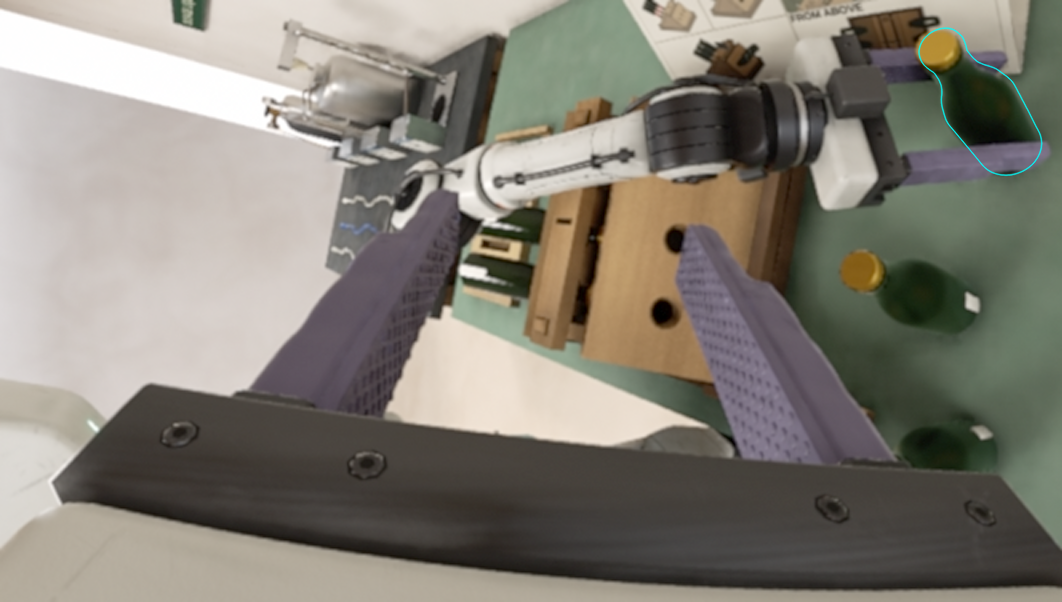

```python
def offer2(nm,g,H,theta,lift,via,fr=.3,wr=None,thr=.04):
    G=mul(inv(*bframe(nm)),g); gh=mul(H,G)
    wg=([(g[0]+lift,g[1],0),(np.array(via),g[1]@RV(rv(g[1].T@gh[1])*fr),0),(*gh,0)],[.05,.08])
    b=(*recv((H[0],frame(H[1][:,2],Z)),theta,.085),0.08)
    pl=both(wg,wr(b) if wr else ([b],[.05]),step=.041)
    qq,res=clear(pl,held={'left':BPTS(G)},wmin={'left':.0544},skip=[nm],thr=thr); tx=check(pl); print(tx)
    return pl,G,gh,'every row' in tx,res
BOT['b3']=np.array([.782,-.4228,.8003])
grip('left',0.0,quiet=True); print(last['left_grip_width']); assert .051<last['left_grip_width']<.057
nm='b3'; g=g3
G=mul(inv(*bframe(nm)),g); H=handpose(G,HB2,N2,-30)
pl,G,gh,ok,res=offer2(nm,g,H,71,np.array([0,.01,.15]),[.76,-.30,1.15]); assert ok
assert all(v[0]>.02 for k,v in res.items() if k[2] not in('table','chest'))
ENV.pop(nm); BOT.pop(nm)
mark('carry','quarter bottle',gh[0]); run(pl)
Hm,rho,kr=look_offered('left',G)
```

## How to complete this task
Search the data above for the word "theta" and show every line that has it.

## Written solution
def offer2(nm,g,H,theta,lift,via,fr=.3,wr=None,thr=.04):
    b=(*recv((H[0],frame(H[1][:,2],Z)),theta,.085),0.08)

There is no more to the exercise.